Many detection methods have been used or reported for the diagnosis and/or surveillance of SARS-CoV-2 (Chan et al., 2020b; Corman et al., 2020; Wang et al., 2020b; Yang et al., 2020), among which real-time RT-PCR is the most sensitive. Although this method is routinely used, it requires specialized interpretation and has a long turnaround time. The performance of Molecular BD MAX System for different pathogens has been evaluated previously (Leach et al., 2019; Stokes et al., 2019). These studies demonstrate that the BD MAX System is a good diagnostic tool with a rapid turnaround time, enabling appropriate treatment decisions. During the writing of this manuscript, several molecular assays have been developed for detecting and identifying SARS-CoV-2, including the Cobas SARS-CoV-2 test (Roche, Basel, Switzerland) and TaqPath Covid-19 Combo Kit (Thermo Fisher Scientific, Waltham, MA, USA), which have been authorized for use by the US Food and Drug Administration. To overcome the SARS-CoV-2 pandemic, more sensitive and robust methods are required.
Our designed BD MAX method had several advantages. First, the use of an automated platform with the same primers, probe and master mix as used in our manual LDT assay.
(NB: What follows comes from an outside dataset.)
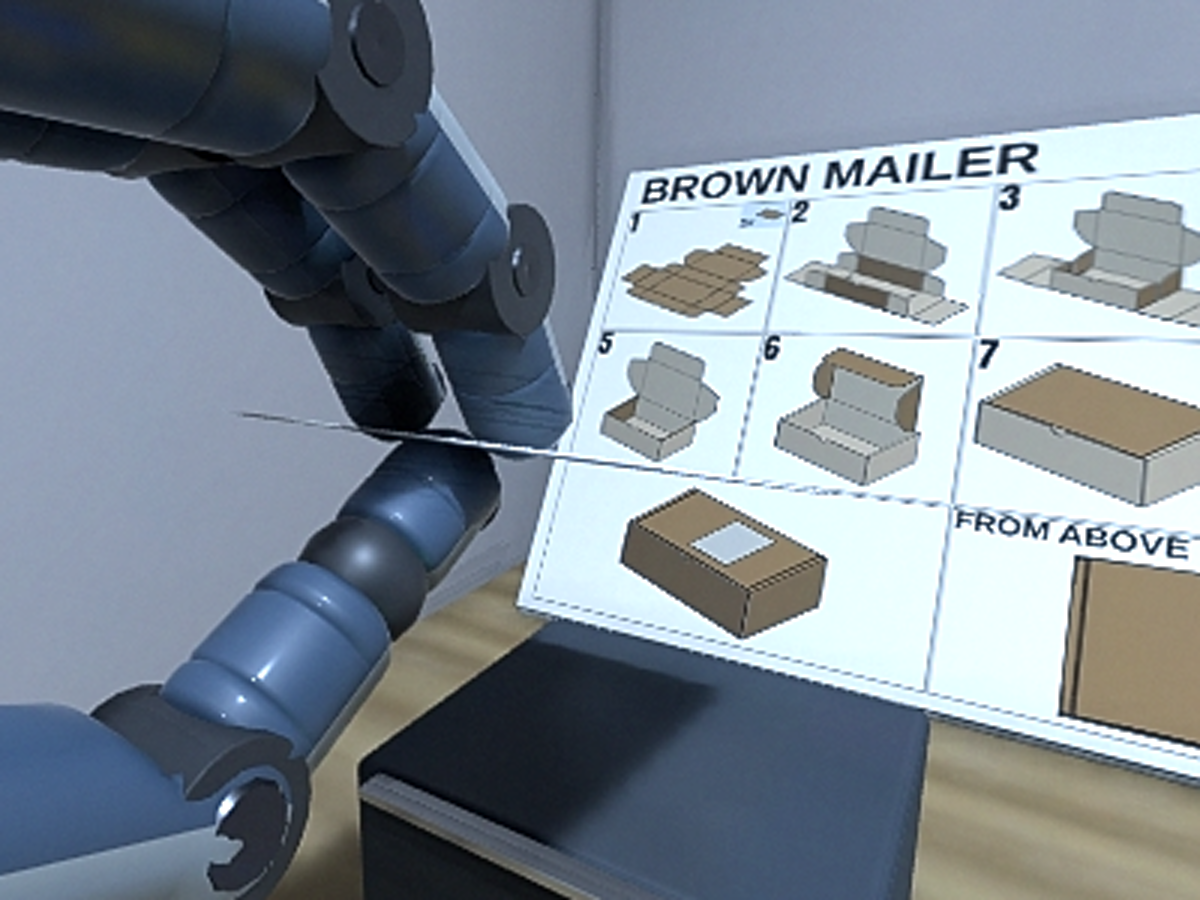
Second, there was comparable accuracy, sensitivity and specificity and easy integration into the laboratory workflow. Third, our findings confirm the suitability of the BD MAX system for directly detecting SARS-CoV-2 from clinical specimens. Fourth, the laboratory-developed SARS-CoV-2 BD MAX assay is a dual assay for detecting both E and RdRp gene, allowing for screening and confirming of SARS-CoV-2 infection simultaneously. Fifth, the use of only one platform test in routine settings for the clinical diagnosis of emerging infectious agents in various clinical specimens, including sputum and throat swab samples.
In summary, a SARS-CoV-2 real-time PCR molecular test was developed on the BD MAX System. This test showed excellent sensitivity and specificity and can be used to rapidly detect SARS-CoV-2 infection.
Our SARS-CoV-2 test is also rapid and high-throughput, providing accurate and reproducible results with a significantly reduced turnaround time and fewer hands-on preparation steps. This method is very easy with less skillful requirements and can be implemented in emergency medical laboratories for only short training course.